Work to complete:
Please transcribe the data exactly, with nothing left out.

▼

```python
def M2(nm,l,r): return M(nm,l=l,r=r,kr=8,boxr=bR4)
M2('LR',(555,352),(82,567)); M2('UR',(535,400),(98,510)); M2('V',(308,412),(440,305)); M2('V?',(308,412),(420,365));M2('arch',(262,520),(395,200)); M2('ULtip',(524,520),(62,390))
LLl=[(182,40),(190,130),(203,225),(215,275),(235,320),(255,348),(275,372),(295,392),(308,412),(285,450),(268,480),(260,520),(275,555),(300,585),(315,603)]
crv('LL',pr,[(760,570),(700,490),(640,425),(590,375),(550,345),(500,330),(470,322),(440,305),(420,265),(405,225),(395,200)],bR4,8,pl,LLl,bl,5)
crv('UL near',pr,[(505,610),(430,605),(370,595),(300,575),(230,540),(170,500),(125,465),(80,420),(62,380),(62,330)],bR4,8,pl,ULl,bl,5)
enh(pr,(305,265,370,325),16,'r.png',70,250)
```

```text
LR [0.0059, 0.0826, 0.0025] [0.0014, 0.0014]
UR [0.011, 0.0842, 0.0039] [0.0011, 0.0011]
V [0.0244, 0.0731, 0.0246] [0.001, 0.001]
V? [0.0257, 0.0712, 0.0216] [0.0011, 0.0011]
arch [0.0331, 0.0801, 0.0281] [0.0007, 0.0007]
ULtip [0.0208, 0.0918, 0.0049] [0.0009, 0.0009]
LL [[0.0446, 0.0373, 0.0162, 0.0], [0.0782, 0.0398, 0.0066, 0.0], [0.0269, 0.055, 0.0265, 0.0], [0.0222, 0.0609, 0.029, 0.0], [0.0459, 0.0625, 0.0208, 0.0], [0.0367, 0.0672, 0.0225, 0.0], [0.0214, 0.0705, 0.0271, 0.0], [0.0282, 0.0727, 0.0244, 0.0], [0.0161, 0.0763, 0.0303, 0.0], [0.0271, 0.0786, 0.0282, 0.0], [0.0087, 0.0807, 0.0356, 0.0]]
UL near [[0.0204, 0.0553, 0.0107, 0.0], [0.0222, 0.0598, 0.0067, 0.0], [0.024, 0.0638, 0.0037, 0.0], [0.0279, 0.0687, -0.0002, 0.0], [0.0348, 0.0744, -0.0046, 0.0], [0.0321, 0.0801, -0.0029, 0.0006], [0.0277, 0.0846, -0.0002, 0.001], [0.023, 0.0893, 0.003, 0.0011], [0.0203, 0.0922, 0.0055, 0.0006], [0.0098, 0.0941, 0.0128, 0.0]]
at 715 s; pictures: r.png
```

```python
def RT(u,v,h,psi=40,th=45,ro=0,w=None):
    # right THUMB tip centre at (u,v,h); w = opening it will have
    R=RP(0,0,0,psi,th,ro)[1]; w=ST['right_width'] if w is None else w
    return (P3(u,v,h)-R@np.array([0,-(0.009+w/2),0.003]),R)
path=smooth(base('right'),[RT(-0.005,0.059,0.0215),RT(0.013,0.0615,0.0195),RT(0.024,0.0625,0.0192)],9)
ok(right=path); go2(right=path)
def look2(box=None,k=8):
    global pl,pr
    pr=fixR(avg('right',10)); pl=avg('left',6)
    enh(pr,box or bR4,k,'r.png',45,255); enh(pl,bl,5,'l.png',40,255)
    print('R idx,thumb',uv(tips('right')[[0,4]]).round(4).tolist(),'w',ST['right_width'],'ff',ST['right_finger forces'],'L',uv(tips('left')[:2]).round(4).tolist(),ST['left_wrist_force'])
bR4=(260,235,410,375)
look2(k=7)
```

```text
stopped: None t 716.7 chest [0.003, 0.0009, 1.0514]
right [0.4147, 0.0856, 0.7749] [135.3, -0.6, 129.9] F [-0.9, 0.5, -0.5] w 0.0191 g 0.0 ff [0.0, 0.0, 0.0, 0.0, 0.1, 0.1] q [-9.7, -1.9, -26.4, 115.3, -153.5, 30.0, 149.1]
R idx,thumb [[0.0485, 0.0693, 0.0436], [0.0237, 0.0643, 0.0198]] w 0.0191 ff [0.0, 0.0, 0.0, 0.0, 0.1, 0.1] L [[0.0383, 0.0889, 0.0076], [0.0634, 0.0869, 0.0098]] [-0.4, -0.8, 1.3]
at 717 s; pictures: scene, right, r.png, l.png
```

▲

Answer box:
```python
def M2(nm,l,r): return M(nm,l=l,r=r,kr=8,boxr=bR4)
M2('LR',(555,352),(82,567)); M2('UR',(535,400),(98,510)); M2('V',(308,412),(440,305)); M2('V?',(308,412),(420,365));M2('arch',(262,520),(395,200)); M2('ULtip',(524,520),(62,390))
LLl=[(182,40),(190,130),(203,225),(215,275),(235,320),(255,348),(275,372),(295,392),(308,412),(285,450),(268,480),(260,520),(275,555),(300,585),(315,603)]
crv('LL',pr,[(760,570),(700,490),(640,425),(590,375),(550,345),(500,330),(470,322),(440,305),(420,265),(405,225),(395,200)],bR4,8,pl,LLl,bl,5)
crv('UL near',pr,[(505,610),(430,605),(370,595),(300,575),(230,540),(170,500),(125,465),(80,420),(62,380),(62,330)],bR4,8,pl,ULl,bl,5)
enh(pr,(305,265,370,325),16,'r.png',70,250)
```

```text
LR [0.0059, 0.0826, 0.0025] [0.0014, 0.0014]
UR [0.011, 0.0842, 0.0039] [0.0011, 0.0011]
V [0.0244, 0.0731, 0.0246] [0.001, 0.001]
V? [0.0257, 0.0712, 0.0216] [0.0011, 0.0011]
arch [0.0331, 0.0801, 0.0281] [0.0007, 0.0007]
ULtip [0.0208, 0.0918, 0.0049] [0.0009, 0.0009]
LL [[0.0446, 0.0373, 0.0162, 0.0], [0.0782, 0.0398, 0.0066, 0.0], [0.0269, 0.055, 0.0265, 0.0], [0.0222, 0.0609, 0.029, 0.0], [0.0459, 0.0625, 0.0208, 0.0], [0.0367, 0.0672, 0.0225, 0.0], [0.0214, 0.0705, 0.0271, 0.0], [0.0282, 0.0727, 0.0244, 0.0], [0.0161, 0.0763, 0.0303, 0.0], [0.0271, 0.0786, 0.0282, 0.0], [0.0087, 0.0807, 0.0356, 0.0]]
UL near [[0.0204, 0.0553, 0.0107, 0.0], [0.0222, 0.0598, 0.0067, 0.0], [0.024, 0.0638, 0.0037, 0.0], [0.0279, 0.0687, -0.0002, 0.0], [0.0348, 0.0744, -0.0046, 0.0], [0.0321, 0.0801, -0.0029, 0.0006], [0.0277, 0.0846, -0.0002, 0.001], [0.023, 0.0893, 0.003, 0.0011], [0.0203, 0.0922, 0.0055, 0.0006], [0.0098, 0.0941, 0.0128, 0.0]]
at 715 s; pictures: r.png
```

```python
def RT(u,v,h,psi=40,th=45,ro=0,w=None):
    # right THUMB tip centre at (u,v,h); w = opening it will have
    R=RP(0,0,0,psi,th,ro)[1]; w=ST['right_width'] if w is None else w
    return (P3(u,v,h)-R@np.array([0,-(0.009+w/2),0.003]),R)
path=smooth(base('right'),[RT(-0.005,0.059,0.0215),RT(0.013,0.0615,0.0195),RT(0.024,0.0625,0.0192)],9)
ok(right=path); go2(right=path)
def look2(box=None,k=8):
    global pl,pr
    pr=fixR(avg('right',10)); pl=avg('left',6)
    enh(pr,box or bR4,k,'r.png',45,255); enh(pl,bl,5,'l.png',40,255)
    print('R idx,thumb',uv(tips('right')[[0,4]]).round(4).tolist(),'w',ST['right_width'],'ff',ST['right_finger forces'],'L',uv(tips('left')[:2]).round(4).tolist(),ST['left_wrist_force'])
bR4=(260,235,410,375)
look2(k=7)
```

```text
stopped: None t 716.7 chest [0.003, 0.0009, 1.0514]
right [0.4147, 0.0856, 0.7749] [135.3, -0.6, 129.9] F [-0.9, 0.5, -0.5] w 0.0191 g 0.0 ff [0.0, 0.0, 0.0, 0.0, 0.1, 0.1] q [-9.7, -1.9, -26.4, 115.3, -153.5, 30.0, 149.1]
R idx,thumb [[0.0485, 0.0693, 0.0436], [0.0237, 0.0643, 0.0198]] w 0.0191 ff [0.0, 0.0, 0.0, 0.0, 0.1, 0.1] L [[0.0383, 0.0889, 0.0076], [0.0634, 0.0869, 0.0098]] [-0.4, -0.8, 1.3]
at 717 s; pictures: scene, right, r.png, l.png
```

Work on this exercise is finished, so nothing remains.